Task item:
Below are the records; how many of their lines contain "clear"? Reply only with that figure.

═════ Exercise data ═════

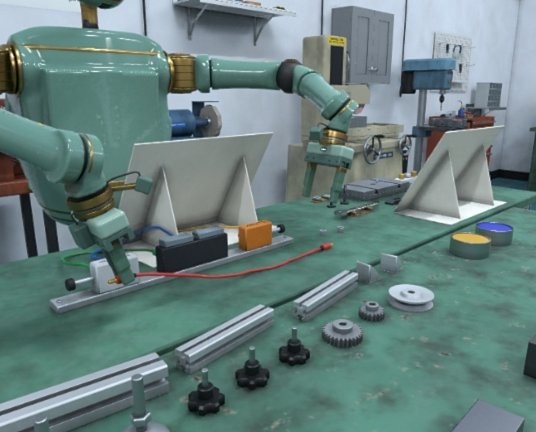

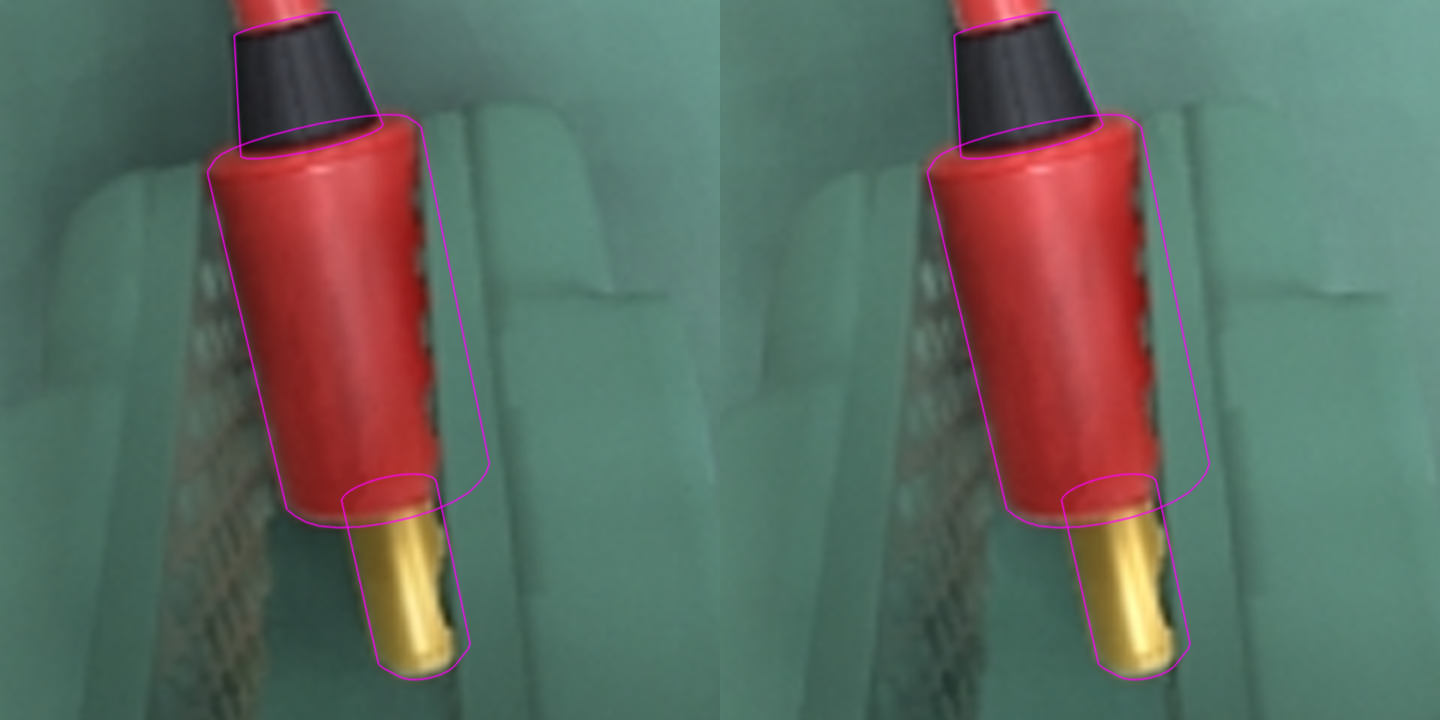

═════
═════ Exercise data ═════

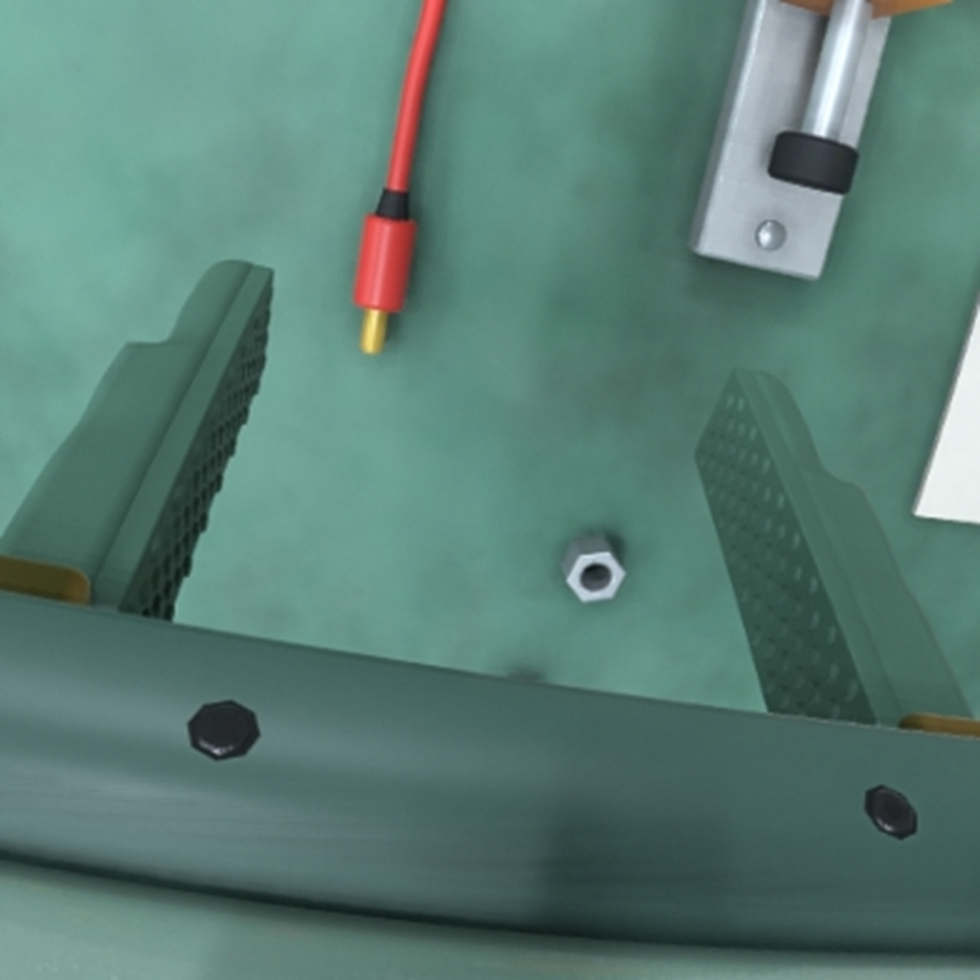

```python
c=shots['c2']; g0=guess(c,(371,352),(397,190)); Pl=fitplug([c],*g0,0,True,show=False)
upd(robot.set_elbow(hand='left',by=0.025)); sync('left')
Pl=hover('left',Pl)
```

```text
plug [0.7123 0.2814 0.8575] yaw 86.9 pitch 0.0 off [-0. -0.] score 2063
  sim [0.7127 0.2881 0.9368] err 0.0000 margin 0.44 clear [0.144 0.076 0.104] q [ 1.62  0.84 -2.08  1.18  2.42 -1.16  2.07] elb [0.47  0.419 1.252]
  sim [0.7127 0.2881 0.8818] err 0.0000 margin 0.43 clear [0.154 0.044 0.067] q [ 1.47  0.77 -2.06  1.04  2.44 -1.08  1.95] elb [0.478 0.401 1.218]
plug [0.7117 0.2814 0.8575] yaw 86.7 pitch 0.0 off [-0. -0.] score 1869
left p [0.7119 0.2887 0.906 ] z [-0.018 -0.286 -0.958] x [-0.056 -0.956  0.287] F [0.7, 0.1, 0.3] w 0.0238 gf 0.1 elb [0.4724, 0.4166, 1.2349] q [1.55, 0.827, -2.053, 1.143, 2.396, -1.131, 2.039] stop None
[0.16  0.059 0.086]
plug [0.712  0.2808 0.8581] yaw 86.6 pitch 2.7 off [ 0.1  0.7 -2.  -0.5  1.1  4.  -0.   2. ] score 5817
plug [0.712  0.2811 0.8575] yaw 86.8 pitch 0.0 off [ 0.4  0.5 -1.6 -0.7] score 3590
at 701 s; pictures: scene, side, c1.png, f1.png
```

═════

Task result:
2